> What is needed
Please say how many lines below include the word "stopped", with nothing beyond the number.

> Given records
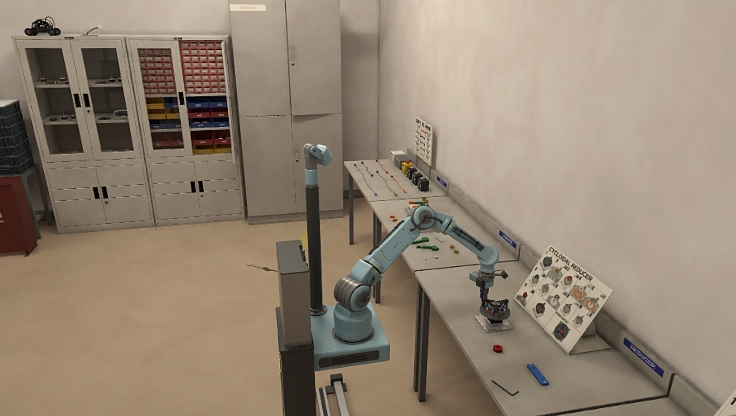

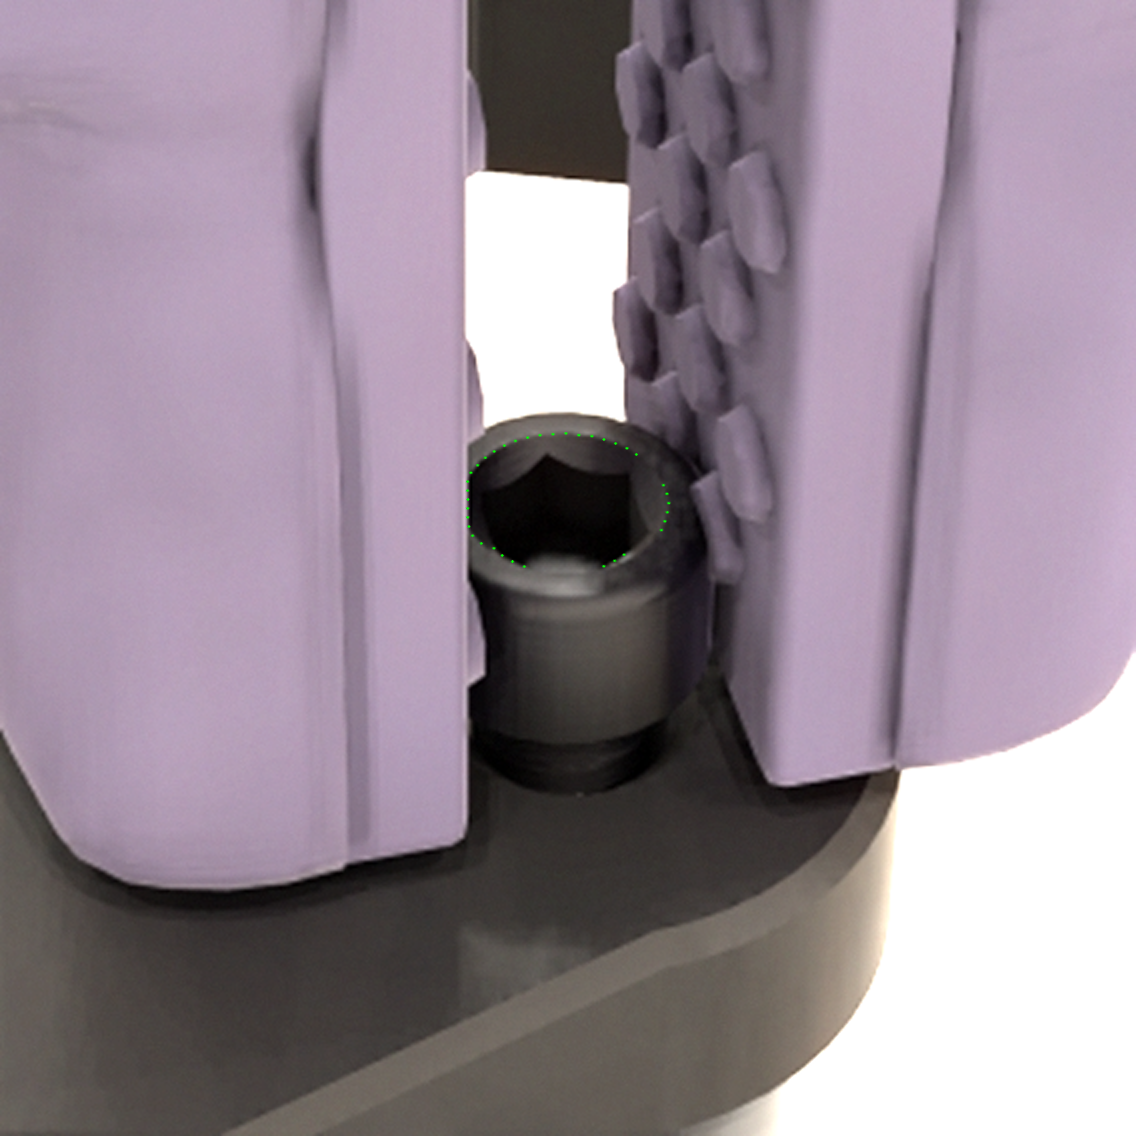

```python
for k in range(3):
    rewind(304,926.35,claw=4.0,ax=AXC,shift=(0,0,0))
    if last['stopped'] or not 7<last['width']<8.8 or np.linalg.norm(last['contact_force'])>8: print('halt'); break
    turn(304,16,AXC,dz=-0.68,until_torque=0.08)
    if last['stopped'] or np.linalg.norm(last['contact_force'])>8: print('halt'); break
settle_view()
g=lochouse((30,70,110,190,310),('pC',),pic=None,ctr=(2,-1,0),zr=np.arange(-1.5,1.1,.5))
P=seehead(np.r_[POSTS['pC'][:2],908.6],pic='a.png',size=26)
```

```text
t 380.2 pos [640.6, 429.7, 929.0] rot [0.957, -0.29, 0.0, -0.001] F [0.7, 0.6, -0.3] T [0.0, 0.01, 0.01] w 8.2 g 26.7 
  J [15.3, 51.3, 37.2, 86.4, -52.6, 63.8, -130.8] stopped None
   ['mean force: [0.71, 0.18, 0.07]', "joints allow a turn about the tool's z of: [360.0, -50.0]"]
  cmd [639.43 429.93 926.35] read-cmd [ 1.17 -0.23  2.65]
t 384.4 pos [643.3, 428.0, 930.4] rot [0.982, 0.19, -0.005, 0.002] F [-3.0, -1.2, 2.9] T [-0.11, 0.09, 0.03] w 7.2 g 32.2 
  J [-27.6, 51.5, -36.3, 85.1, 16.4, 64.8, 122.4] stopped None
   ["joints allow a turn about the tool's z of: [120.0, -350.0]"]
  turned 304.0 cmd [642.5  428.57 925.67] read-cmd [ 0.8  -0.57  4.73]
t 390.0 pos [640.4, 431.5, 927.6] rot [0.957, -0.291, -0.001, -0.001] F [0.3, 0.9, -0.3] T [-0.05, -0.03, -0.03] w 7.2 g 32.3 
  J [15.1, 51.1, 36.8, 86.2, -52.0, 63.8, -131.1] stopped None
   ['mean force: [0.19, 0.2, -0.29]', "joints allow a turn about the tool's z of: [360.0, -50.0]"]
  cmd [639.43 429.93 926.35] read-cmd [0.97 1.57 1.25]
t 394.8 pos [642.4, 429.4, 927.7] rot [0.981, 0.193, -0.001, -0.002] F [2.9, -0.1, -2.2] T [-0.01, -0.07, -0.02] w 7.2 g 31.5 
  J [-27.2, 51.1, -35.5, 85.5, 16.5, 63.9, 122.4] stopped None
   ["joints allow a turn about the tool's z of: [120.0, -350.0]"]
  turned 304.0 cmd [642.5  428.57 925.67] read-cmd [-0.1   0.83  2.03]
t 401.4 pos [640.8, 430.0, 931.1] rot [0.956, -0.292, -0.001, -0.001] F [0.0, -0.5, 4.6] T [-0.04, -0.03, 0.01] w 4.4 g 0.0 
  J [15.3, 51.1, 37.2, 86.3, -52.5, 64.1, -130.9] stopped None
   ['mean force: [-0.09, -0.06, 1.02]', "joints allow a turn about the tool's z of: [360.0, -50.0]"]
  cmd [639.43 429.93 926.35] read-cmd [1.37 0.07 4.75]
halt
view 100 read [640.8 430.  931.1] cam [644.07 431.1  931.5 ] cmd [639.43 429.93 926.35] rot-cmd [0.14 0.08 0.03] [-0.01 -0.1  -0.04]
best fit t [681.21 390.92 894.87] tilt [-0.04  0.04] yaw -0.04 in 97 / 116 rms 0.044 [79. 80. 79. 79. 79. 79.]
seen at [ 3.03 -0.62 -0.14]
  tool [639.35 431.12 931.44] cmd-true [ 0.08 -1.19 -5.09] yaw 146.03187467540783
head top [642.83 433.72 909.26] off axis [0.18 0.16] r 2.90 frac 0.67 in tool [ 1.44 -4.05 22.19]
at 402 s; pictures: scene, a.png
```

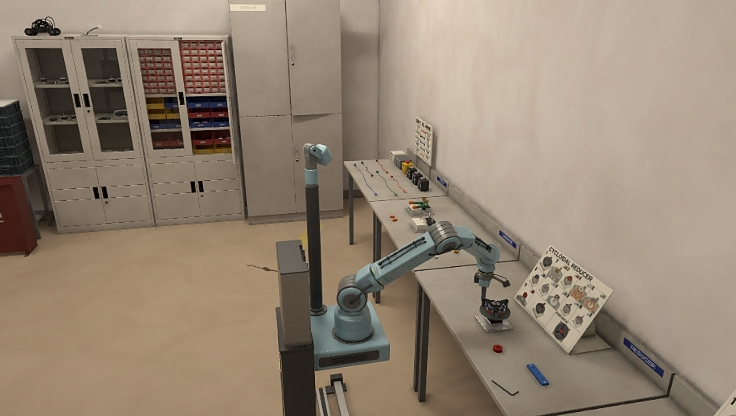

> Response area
7